Wouldn't work, he would be offside half the time.. And if he stands on the blueline, he's not gonna have enough leverage to influence the equilibrium..

.... man, it would change the dynamics of icing..

 

[Stags209]

I worked the problem out myself and found a value slightly more realistic than M=8.0, though I guess it depends on what constitutes "knocking a goalie backwards". For my calculations I counted an acceleration of only 1 m/s^2 as moving the goalie backwards.

Using his statement that "if you slowly tilt a hockey rink, it could get up to 50 degrees before the players would all slide to one end", I calculaed the coefficient of static friction of blades with the ice. With the assumption that a goalie weighs 99 kg, I got u,static=1.192. From there I can calculate the forces on the goalie from a shot.

Fx,sum=0=u,static*g*m,goalie-m,puck*a,puck m,puck=.165 kg
than you can solve for the acceleration of the puck and find it is 7016.4 m/s^2!

I then assumed the shooter was 5 meters away from the goalie.

s(t)=a,o(t-t,o)^2/2+v,o(t-t,o)+s,o 5m=7016.4m/s^2(t)^2/2+0+0 solving for t you get t=0.0378 sec.

Finally,

v(t)=a,o(t-to)+v,o=7614.4(.0378)+0 = 287.8 m/s= 643.83 MPH.

M=V/c=287.8/sqrt(1.4*287kj/kgK*286K)=0.85.

So not quite supersonic, but that is to just get the goalie to move backwards.
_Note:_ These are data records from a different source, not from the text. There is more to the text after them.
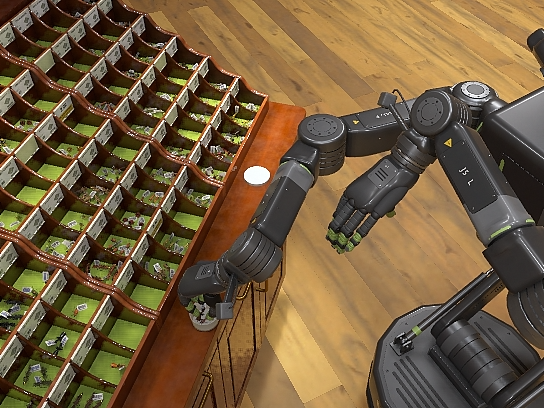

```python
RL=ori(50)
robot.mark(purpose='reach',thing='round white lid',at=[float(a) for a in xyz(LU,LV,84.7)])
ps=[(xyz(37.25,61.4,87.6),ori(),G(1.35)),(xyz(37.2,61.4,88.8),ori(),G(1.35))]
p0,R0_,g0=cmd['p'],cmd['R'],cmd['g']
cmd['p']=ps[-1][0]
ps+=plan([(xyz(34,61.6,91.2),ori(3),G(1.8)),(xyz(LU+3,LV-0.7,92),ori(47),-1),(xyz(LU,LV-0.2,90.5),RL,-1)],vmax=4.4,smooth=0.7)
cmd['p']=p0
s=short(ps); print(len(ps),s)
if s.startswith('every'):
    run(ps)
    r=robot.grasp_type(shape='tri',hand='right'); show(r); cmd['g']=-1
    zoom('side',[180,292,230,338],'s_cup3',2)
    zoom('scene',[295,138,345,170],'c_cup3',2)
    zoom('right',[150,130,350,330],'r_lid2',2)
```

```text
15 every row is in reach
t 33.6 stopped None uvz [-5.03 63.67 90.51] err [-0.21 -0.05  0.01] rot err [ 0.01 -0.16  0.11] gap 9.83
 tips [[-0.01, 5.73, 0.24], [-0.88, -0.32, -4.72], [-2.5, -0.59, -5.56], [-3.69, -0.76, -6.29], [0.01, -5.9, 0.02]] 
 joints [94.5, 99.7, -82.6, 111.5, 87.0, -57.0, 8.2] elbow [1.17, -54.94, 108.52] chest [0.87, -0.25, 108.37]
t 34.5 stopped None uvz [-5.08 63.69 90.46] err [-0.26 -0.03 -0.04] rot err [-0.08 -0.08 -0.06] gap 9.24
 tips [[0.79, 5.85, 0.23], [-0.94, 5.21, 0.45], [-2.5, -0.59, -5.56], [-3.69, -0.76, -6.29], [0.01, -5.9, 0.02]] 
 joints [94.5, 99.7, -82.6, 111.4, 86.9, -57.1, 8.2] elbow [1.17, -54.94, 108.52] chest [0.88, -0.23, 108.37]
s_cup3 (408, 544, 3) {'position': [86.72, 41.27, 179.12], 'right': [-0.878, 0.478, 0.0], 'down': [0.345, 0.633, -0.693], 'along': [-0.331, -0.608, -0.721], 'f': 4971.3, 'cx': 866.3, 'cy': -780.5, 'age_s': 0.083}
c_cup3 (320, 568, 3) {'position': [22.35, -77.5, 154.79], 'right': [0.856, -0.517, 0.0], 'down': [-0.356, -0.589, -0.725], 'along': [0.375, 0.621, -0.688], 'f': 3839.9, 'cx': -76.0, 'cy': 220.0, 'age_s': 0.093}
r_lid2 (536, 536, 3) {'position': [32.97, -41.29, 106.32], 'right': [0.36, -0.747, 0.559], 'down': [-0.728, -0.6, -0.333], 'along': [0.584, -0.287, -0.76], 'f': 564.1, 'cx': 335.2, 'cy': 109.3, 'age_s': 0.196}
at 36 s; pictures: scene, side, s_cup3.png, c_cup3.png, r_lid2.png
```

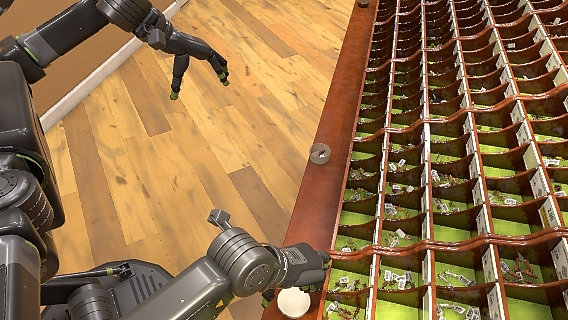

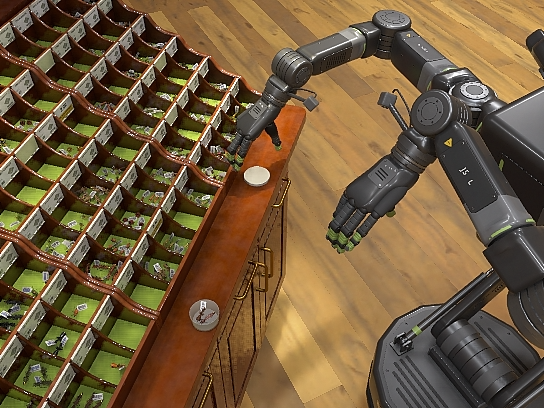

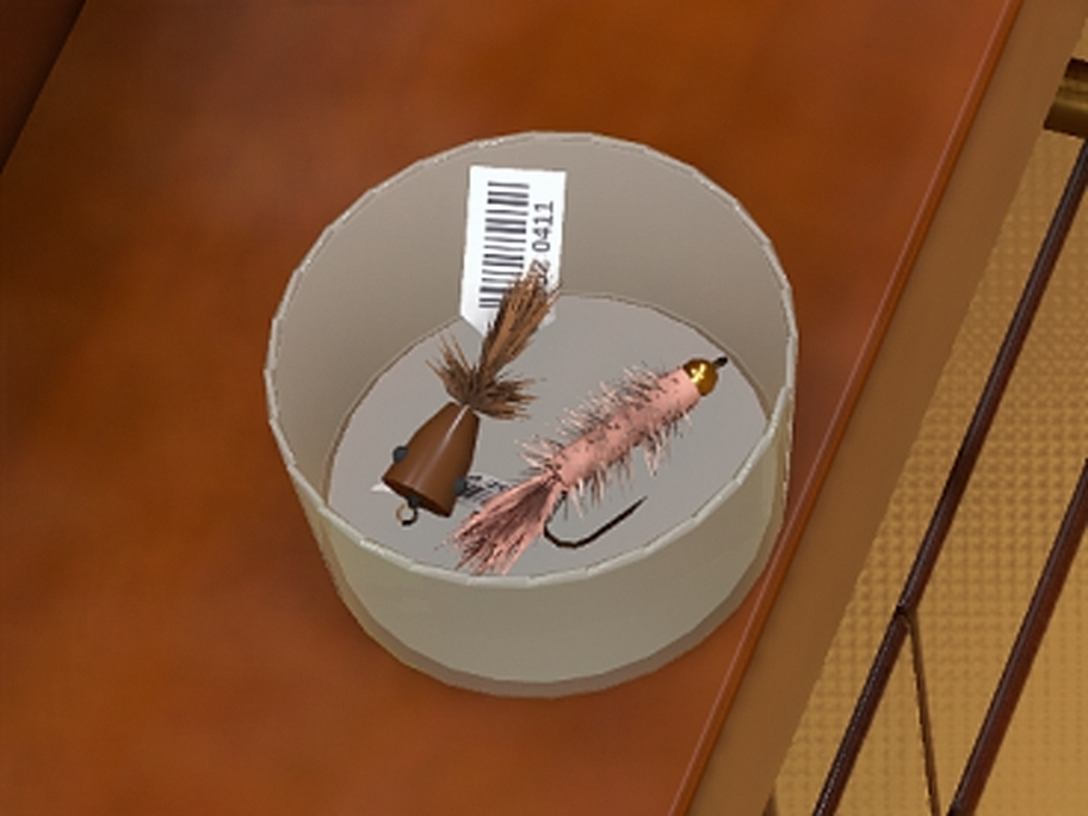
He probably assumed knocking back meant actually launching the goalie backwards.

That would hurt a lot I imagine

 

[PricePkPatch*]

I worked the problem out myself and found a value slightly more realistic than M=8.0, though I guess it depends on what constitutes "knocking a goalie backwards". For my calculations I counted an acceleration of only 1 m/s^2 as moving the goalie backwards.

Using his statement that "if you slowly tilt a hockey rink, it could get up to 50 degrees before the players would all slide to one end", I calculaed the coefficient of static friction of blades with the ice. With the assumption that a goalie weighs 99 kg, I got u,static=1.192. From there I can calculate the forces on the goalie from a shot.

Fx,sum=0=u,static*g*m,goalie-m,puck*a,puck m,puck=.165 kg
than you can solve for the acceleration of the puck and find it is 7016.4 m/s^2!

I then assumed the shooter was 5 meters away from the goalie.

s(t)=a,o(t-t,o)^2/2+v,o(t-t,o)+s,o 5m=7016.4m/s^2(t)^2/2+0+0 solving for t you get t=0.0378 sec.

Finally,

v(t)=a,o(t-to)+v,o=7614.4(.0378)+0 = 287.8 m/s= 643.83 MPH.

M=V/c=287.8/sqrt(1.4*287kj/kgK*286K)=0.85.

So not quite supersonic, but that is to just get the goalie to move backwards. He probably assumed knocking back meant actually launching the goalie backwards.

That would hurt a lot I imagine

I suspect it would go over the threshold of what the goalie gear can withstand, and probably punch through?

 

[Brainiac]

Wouldn't work, he would be offside half the time.. And if he stands on the blueline, he's not gonna have enough leverage to influence the equilibrium..

.... man, it would change the dynamics of icing..

True, but you only need to get in the zone once to rapidly tilt the ice all the way down. From there, it's gonna be hard to get the puck out for the other team! Although it might be even harder for big Buff to get out of there if required...

Also, forget the 6'6 240 pounds goalie, you don't want that all the way back in your zone.

 

[PricePkPatch*]

True, but you only need to get in the zone once to rapidly tilt the ice all the way down. From there, it's gonna be hard to get the puck out for the other team! Although it might be even harder for big Buff to get out of there if required...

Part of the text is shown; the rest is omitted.